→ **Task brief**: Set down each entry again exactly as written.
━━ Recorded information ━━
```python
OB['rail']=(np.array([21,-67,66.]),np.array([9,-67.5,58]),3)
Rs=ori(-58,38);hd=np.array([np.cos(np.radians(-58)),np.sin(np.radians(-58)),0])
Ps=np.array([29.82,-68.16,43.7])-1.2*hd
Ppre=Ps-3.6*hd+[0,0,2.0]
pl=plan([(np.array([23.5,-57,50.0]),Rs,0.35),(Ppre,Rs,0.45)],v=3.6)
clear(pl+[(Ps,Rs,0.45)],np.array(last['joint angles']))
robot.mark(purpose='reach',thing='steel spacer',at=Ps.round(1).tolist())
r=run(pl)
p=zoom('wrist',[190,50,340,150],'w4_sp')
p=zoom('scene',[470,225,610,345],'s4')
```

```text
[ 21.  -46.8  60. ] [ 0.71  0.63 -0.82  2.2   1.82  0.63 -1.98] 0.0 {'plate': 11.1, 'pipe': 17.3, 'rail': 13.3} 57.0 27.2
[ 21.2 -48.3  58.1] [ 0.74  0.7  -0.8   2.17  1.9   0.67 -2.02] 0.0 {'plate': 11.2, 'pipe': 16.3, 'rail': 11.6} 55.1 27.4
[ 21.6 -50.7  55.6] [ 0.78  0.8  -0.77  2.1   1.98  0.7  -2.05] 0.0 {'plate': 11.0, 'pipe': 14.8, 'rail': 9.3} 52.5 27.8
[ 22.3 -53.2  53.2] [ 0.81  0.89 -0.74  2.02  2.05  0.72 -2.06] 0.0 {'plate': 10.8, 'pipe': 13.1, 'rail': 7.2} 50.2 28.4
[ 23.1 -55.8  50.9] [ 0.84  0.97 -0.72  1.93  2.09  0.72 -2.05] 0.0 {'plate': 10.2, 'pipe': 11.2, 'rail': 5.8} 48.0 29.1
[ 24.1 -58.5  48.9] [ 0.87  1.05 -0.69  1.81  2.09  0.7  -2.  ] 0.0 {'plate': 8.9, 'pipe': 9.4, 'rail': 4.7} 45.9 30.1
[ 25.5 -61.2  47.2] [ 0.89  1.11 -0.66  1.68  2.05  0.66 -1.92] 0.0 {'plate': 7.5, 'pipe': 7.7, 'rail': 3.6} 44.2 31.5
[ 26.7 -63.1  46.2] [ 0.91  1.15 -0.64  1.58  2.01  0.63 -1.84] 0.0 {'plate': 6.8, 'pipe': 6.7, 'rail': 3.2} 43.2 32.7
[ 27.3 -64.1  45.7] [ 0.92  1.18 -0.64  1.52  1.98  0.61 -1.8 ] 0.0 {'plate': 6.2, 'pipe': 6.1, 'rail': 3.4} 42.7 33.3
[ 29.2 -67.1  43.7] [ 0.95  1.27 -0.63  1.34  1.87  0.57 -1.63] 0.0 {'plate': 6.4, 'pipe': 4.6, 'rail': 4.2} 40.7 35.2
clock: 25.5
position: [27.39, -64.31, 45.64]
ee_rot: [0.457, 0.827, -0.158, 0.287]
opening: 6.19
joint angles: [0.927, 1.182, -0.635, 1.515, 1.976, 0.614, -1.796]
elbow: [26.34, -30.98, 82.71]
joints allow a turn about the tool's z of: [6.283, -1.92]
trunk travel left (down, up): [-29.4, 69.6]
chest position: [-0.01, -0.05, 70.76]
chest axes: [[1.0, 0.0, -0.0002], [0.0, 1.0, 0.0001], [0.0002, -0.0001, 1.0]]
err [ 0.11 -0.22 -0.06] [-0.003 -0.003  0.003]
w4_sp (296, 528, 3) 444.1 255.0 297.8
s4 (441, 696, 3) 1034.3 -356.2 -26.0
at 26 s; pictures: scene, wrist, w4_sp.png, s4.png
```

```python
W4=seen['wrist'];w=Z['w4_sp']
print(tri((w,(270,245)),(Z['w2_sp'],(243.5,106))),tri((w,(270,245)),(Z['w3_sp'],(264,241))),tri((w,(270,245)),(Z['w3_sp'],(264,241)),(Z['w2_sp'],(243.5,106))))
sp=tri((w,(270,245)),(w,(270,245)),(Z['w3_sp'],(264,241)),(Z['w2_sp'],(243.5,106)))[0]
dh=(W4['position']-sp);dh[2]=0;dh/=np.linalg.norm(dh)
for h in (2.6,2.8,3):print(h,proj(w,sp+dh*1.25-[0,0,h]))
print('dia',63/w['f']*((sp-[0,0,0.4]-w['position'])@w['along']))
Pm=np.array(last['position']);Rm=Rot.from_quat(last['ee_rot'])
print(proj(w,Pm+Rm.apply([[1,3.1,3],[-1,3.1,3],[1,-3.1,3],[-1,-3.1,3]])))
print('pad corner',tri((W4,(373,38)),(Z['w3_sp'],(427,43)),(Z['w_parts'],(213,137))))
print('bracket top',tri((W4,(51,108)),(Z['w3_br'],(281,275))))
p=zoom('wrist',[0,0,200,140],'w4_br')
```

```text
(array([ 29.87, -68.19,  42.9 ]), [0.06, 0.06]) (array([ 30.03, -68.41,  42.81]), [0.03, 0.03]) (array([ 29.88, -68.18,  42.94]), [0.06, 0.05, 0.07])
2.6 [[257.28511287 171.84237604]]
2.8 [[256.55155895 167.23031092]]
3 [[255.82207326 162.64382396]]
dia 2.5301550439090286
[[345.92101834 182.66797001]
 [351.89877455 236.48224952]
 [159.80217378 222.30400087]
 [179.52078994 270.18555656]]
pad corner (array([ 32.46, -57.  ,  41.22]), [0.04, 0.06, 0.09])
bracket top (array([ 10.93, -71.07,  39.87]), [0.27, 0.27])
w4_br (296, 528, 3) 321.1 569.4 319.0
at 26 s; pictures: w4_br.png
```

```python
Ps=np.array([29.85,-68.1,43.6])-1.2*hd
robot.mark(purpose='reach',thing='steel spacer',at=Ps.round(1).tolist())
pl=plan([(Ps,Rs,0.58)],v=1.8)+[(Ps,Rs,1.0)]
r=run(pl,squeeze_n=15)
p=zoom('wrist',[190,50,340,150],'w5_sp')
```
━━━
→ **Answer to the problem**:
```python
OB['rail']=(np.array([21,-67,66.]),np.array([9,-67.5,58]),3)
Rs=ori(-58,38);hd=np.array([np.cos(np.radians(-58)),np.sin(np.radians(-58)),0])
Ps=np.array([29.82,-68.16,43.7])-1.2*hd
Ppre=Ps-3.6*hd+[0,0,2.0]
pl=plan([(np.array([23.5,-57,50.0]),Rs,0.35),(Ppre,Rs,0.45)],v=3.6)
clear(pl+[(Ps,Rs,0.45)],np.array(last['joint angles']))
robot.mark(purpose='reach',thing='steel spacer',at=Ps.round(1).tolist())
r=run(pl)
p=zoom('wrist',[190,50,340,150],'w4_sp')
p=zoom('scene',[470,225,610,345],'s4')
```

```text
[ 21.  -46.8  60. ] [ 0.71  0.63 -0.82  2.2   1.82  0.63 -1.98] 0.0 {'plate': 11.1, 'pipe': 17.3, 'rail': 13.3} 57.0 27.2
[ 21.2 -48.3  58.1] [ 0.74  0.7  -0.8   2.17  1.9   0.67 -2.02] 0.0 {'plate': 11.2, 'pipe': 16.3, 'rail': 11.6} 55.1 27.4
[ 21.6 -50.7  55.6] [ 0.78  0.8  -0.77  2.1   1.98  0.7  -2.05] 0.0 {'plate': 11.0, 'pipe': 14.8, 'rail': 9.3} 52.5 27.8
[ 22.3 -53.2  53.2] [ 0.81  0.89 -0.74  2.02  2.05  0.72 -2.06] 0.0 {'plate': 10.8, 'pipe': 13.1, 'rail': 7.2} 50.2 28.4
[ 23.1 -55.8  50.9] [ 0.84  0.97 -0.72  1.93  2.09  0.72 -2.05] 0.0 {'plate': 10.2, 'pipe': 11.2, 'rail': 5.8} 48.0 29.1
[ 24.1 -58.5  48.9] [ 0.87  1.05 -0.69  1.81  2.09  0.7  -2.  ] 0.0 {'plate': 8.9, 'pipe': 9.4, 'rail': 4.7} 45.9 30.1
[ 25.5 -61.2  47.2] [ 0.89  1.11 -0.66  1.68  2.05  0.66 -1.92] 0.0 {'plate': 7.5, 'pipe': 7.7, 'rail': 3.6} 44.2 31.5
[ 26.7 -63.1  46.2] [ 0.91  1.15 -0.64  1.58  2.01  0.63 -1.84] 0.0 {'plate': 6.8, 'pipe': 6.7, 'rail': 3.2} 43.2 32.7
[ 27.3 -64.1  45.7] [ 0.92  1.18 -0.64  1.52  1.98  0.61 -1.8 ] 0.0 {'plate': 6.2, 'pipe': 6.1, 'rail': 3.4} 42.7 33.3
[ 29.2 -67.1  43.7] [ 0.95  1.27 -0.63  1.34  1.87  0.57 -1.63] 0.0 {'plate': 6.4, 'pipe': 4.6, 'rail': 4.2} 40.7 35.2
clock: 25.5
position: [27.39, -64.31, 45.64]
ee_rot: [0.457, 0.827, -0.158, 0.287]
opening: 6.19
joint angles: [0.927, 1.182, -0.635, 1.515, 1.976, 0.614, -1.796]
elbow: [26.34, -30.98, 82.71]
joints allow a turn about the tool's z of: [6.283, -1.92]
trunk travel left (down, up): [-29.4, 69.6]
chest position: [-0.01, -0.05, 70.76]
chest axes: [[1.0, 0.0, -0.0002], [0.0, 1.0, 0.0001], [0.0002, -0.0001, 1.0]]
err [ 0.11 -0.22 -0.06] [-0.003 -0.003  0.003]
w4_sp (296, 528, 3) 444.1 255.0 297.8
s4 (441, 696, 3) 1034.3 -356.2 -26.0
at 26 s; pictures: scene, wrist, w4_sp.png, s4.png
```

```python
W4=seen['wrist'];w=Z['w4_sp']
print(tri((w,(270,245)),(Z['w2_sp'],(243.5,106))),tri((w,(270,245)),(Z['w3_sp'],(264,241))),tri((w,(270,245)),(Z['w3_sp'],(264,241)),(Z['w2_sp'],(243.5,106))))
sp=tri((w,(270,245)),(w,(270,245)),(Z['w3_sp'],(264,241)),(Z['w2_sp'],(243.5,106)))[0]
dh=(W4['position']-sp);dh[2]=0;dh/=np.linalg.norm(dh)
for h in (2.6,2.8,3):print(h,proj(w,sp+dh*1.25-[0,0,h]))
print('dia',63/w['f']*((sp-[0,0,0.4]-w['position'])@w['along']))
Pm=np.array(last['position']);Rm=Rot.from_quat(last['ee_rot'])
print(proj(w,Pm+Rm.apply([[1,3.1,3],[-1,3.1,3],[1,-3.1,3],[-1,-3.1,3]])))
print('pad corner',tri((W4,(373,38)),(Z['w3_sp'],(427,43)),(Z['w_parts'],(213,137))))
print('bracket top',tri((W4,(51,108)),(Z['w3_br'],(281,275))))
p=zoom('wrist',[0,0,200,140],'w4_br')
```

```text
(array([ 29.87, -68.19,  42.9 ]), [0.06, 0.06]) (array([ 30.03, -68.41,  42.81]), [0.03, 0.03]) (array([ 29.88, -68.18,  42.94]), [0.06, 0.05, 0.07])
2.6 [[257.28511287 171.84237604]]
2.8 [[256.55155895 167.23031092]]
3 [[255.82207326 162.64382396]]
dia 2.5301550439090286
[[345.92101834 182.66797001]
 [351.89877455 236.48224952]
 [159.80217378 222.30400087]
 [179.52078994 270.18555656]]
pad corner (array([ 32.46, -57.  ,  41.22]), [0.04, 0.06, 0.09])
bracket top (array([ 10.93, -71.07,  39.87]), [0.27, 0.27])
w4_br (296, 528, 3) 321.1 569.4 319.0
at 26 s; pictures: w4_br.png
```

```python
Ps=np.array([29.85,-68.1,43.6])-1.2*hd
robot.mark(purpose='reach',thing='steel spacer',at=Ps.round(1).tolist())
pl=plan([(Ps,Rs,0.58)],v=1.8)+[(Ps,Rs,1.0)]
r=run(pl,squeeze_n=15)
p=zoom('wrist',[190,50,340,150],'w5_sp')
```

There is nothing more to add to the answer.